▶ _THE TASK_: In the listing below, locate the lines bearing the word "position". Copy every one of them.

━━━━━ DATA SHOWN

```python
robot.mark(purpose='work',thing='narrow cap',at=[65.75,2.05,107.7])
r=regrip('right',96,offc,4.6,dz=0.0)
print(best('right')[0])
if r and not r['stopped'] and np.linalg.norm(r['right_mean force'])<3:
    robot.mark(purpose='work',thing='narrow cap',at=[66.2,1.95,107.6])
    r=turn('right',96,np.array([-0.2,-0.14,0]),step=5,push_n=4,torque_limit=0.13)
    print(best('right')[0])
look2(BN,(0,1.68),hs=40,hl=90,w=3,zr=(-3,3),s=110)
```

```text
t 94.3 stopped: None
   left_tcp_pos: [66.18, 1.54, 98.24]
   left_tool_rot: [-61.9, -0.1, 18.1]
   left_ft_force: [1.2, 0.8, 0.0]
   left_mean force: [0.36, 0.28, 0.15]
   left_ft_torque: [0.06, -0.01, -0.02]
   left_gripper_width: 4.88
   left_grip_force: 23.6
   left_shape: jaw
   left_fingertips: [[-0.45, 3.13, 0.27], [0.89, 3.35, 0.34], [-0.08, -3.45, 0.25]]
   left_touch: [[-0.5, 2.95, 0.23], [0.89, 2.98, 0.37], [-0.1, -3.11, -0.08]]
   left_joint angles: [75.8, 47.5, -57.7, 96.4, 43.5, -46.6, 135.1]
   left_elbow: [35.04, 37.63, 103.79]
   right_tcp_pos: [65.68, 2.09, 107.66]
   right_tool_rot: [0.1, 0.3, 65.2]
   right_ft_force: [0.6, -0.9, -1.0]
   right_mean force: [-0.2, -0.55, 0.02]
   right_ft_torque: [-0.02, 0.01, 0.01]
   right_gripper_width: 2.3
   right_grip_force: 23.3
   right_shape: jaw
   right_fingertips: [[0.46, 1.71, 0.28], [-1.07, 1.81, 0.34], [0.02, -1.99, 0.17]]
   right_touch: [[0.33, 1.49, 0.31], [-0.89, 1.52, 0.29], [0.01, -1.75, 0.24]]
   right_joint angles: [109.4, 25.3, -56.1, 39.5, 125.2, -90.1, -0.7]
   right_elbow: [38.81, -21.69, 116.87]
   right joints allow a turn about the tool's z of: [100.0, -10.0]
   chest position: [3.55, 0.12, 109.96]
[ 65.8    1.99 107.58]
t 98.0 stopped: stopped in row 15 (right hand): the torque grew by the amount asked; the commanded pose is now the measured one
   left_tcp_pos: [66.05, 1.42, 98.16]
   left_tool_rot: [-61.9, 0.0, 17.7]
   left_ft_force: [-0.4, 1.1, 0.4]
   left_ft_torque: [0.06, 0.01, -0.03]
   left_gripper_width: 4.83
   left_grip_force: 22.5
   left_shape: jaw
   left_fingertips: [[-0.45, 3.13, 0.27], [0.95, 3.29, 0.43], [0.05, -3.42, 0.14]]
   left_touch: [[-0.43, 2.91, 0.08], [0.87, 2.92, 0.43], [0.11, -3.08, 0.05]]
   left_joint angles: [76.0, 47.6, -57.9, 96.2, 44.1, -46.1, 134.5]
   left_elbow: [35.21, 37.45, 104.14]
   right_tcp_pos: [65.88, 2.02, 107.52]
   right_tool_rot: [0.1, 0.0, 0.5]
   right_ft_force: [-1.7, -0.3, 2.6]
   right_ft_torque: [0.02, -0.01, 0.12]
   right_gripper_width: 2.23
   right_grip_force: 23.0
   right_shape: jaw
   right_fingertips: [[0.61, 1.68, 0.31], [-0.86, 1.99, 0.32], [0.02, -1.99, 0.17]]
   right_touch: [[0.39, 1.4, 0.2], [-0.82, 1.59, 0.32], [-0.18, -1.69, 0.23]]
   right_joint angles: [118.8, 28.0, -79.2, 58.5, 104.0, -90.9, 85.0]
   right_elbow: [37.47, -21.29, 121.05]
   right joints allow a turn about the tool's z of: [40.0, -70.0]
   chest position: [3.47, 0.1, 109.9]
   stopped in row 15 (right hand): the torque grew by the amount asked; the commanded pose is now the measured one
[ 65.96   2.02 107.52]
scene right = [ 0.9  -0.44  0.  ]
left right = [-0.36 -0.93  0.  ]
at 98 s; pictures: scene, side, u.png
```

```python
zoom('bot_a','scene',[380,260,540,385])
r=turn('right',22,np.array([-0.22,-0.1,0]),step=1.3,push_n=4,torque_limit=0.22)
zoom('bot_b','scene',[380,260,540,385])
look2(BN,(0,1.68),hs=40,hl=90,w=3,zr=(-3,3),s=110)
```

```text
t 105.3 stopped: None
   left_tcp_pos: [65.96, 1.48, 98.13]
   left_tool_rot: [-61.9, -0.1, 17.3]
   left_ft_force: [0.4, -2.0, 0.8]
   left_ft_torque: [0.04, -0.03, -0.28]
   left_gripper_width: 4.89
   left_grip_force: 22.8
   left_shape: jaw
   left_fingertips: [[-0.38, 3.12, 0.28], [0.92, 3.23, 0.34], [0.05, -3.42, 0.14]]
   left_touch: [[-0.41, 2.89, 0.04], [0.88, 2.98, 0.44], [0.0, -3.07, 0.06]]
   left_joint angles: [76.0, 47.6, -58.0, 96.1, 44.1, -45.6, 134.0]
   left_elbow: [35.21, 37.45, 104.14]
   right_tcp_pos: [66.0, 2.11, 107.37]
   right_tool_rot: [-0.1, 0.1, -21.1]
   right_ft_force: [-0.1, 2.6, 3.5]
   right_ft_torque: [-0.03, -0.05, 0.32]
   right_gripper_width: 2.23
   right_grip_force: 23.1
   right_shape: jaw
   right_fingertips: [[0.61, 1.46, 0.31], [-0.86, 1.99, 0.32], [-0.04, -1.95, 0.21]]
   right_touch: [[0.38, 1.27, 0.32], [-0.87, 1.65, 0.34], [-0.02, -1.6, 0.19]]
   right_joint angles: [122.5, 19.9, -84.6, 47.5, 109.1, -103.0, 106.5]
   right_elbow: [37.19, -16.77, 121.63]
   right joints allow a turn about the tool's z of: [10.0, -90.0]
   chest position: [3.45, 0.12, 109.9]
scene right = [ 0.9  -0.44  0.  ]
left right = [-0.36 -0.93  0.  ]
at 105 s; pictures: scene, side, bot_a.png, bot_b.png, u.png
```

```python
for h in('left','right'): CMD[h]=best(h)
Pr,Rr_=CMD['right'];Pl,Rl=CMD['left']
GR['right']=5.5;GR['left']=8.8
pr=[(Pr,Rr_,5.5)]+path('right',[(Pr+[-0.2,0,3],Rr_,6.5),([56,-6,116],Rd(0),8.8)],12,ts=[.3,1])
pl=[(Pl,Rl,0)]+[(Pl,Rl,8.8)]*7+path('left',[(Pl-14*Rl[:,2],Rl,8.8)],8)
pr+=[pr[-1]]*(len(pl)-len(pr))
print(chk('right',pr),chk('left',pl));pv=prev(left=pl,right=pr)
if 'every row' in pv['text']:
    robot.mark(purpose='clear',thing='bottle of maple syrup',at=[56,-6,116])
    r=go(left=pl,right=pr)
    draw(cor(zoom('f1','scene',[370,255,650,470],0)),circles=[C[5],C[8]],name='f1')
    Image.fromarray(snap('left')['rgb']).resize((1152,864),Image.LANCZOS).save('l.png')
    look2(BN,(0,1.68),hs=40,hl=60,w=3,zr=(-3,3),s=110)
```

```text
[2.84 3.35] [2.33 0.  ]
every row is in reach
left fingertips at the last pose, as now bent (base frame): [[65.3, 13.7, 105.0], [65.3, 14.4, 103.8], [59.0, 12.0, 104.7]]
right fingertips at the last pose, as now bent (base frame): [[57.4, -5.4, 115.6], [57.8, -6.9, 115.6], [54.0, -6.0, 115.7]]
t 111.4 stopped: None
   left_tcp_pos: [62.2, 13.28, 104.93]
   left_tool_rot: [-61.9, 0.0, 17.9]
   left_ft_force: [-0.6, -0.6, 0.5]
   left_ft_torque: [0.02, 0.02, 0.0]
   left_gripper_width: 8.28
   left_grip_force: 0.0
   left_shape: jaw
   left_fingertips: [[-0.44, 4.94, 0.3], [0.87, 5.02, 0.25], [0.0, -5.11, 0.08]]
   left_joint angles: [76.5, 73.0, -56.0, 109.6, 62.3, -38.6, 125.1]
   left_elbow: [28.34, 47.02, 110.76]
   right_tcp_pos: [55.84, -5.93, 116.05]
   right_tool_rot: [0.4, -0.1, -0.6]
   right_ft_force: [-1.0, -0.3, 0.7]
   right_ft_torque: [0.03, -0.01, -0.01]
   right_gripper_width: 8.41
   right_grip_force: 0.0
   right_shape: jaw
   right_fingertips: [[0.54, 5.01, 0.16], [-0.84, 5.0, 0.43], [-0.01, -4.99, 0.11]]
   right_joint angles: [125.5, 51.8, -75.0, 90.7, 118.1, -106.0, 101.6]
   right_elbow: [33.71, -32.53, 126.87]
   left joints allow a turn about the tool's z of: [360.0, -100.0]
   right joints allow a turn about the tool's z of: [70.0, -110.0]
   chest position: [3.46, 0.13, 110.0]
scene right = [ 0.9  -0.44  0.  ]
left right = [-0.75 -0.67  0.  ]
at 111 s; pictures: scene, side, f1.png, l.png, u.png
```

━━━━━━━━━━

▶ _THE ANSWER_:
   chest position: [3.55, 0.12, 109.96]
   chest position: [3.47, 0.1, 109.9]
   chest position: [3.45, 0.12, 109.9]
   chest position: [3.46, 0.13, 110.0]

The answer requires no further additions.